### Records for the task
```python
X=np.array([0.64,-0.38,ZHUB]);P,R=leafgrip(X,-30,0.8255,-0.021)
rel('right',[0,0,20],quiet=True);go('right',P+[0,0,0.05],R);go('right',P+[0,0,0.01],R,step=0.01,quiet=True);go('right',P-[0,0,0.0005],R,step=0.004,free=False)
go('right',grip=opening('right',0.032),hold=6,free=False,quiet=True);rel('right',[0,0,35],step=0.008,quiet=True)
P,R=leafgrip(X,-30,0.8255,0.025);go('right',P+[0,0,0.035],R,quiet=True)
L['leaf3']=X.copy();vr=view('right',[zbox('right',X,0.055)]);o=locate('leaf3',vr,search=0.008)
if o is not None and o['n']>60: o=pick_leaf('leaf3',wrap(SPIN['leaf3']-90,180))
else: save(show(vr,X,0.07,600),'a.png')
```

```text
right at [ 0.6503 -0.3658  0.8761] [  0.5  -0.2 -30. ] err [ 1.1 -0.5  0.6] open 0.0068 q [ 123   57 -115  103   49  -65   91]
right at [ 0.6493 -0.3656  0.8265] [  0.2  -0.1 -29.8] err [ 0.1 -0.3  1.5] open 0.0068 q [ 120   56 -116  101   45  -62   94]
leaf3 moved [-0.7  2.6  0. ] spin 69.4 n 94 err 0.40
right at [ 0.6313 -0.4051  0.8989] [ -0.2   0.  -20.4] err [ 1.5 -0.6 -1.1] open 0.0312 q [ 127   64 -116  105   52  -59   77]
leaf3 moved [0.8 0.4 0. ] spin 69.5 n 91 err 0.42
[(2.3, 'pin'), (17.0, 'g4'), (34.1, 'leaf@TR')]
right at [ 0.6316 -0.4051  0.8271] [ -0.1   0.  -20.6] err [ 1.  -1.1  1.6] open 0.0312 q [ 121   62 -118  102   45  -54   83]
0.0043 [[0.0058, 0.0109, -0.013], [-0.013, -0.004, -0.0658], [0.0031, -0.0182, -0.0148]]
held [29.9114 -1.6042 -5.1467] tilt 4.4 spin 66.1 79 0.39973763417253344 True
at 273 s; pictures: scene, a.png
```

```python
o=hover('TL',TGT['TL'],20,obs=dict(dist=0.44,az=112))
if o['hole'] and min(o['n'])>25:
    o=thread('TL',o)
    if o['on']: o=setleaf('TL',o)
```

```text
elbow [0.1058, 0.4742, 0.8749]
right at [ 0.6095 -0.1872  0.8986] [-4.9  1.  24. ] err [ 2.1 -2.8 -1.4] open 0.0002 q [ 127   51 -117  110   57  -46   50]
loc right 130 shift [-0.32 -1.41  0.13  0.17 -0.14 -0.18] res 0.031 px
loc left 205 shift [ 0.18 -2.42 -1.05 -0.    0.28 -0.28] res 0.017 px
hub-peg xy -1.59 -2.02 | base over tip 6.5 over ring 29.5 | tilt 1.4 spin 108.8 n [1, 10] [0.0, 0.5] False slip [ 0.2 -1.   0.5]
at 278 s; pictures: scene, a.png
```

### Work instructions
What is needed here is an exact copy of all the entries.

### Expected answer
```python
X=np.array([0.64,-0.38,ZHUB]);P,R=leafgrip(X,-30,0.8255,-0.021)
rel('right',[0,0,20],quiet=True);go('right',P+[0,0,0.05],R);go('right',P+[0,0,0.01],R,step=0.01,quiet=True);go('right',P-[0,0,0.0005],R,step=0.004,free=False)
go('right',grip=opening('right',0.032),hold=6,free=False,quiet=True);rel('right',[0,0,35],step=0.008,quiet=True)
P,R=leafgrip(X,-30,0.8255,0.025);go('right',P+[0,0,0.035],R,quiet=True)
L['leaf3']=X.copy();vr=view('right',[zbox('right',X,0.055)]);o=locate('leaf3',vr,search=0.008)
if o is not None and o['n']>60: o=pick_leaf('leaf3',wrap(SPIN['leaf3']-90,180))
else: save(show(vr,X,0.07,600),'a.png')
```

```text
right at [ 0.6503 -0.3658  0.8761] [  0.5  -0.2 -30. ] err [ 1.1 -0.5  0.6] open 0.0068 q [ 123   57 -115  103   49  -65   91]
right at [ 0.6493 -0.3656  0.8265] [  0.2  -0.1 -29.8] err [ 0.1 -0.3  1.5] open 0.0068 q [ 120   56 -116  101   45  -62   94]
leaf3 moved [-0.7  2.6  0. ] spin 69.4 n 94 err 0.40
right at [ 0.6313 -0.4051  0.8989] [ -0.2   0.  -20.4] err [ 1.5 -0.6 -1.1] open 0.0312 q [ 127   64 -116  105   52  -59   77]
leaf3 moved [0.8 0.4 0. ] spin 69.5 n 91 err 0.42
[(2.3, 'pin'), (17.0, 'g4'), (34.1, 'leaf@TR')]
right at [ 0.6316 -0.4051  0.8271] [ -0.1   0.  -20.6] err [ 1.  -1.1  1.6] open 0.0312 q [ 121   62 -118  102   45  -54   83]
0.0043 [[0.0058, 0.0109, -0.013], [-0.013, -0.004, -0.0658], [0.0031, -0.0182, -0.0148]]
held [29.9114 -1.6042 -5.1467] tilt 4.4 spin 66.1 79 0.39973763417253344 True
at 273 s; pictures: scene, a.png
```

```python
o=hover('TL',TGT['TL'],20,obs=dict(dist=0.44,az=112))
if o['hole'] and min(o['n'])>25:
    o=thread('TL',o)
    if o['on']: o=setleaf('TL',o)
```

```text
elbow [0.1058, 0.4742, 0.8749]
right at [ 0.6095 -0.1872  0.8986] [-4.9  1.  24. ] err [ 2.1 -2.8 -1.4] open 0.0002 q [ 127   51 -117  110   57  -46   50]
loc right 130 shift [-0.32 -1.41  0.13  0.17 -0.14 -0.18] res 0.031 px
loc left 205 shift [ 0.18 -2.42 -1.05 -0.    0.28 -0.28] res 0.017 px
hub-peg xy -1.59 -2.02 | base over tip 6.5 over ring 29.5 | tilt 1.4 spin 108.8 n [1, 10] [0.0, 0.5] False slip [ 0.2 -1.   0.5]
at 278 s; pictures: scene, a.png
```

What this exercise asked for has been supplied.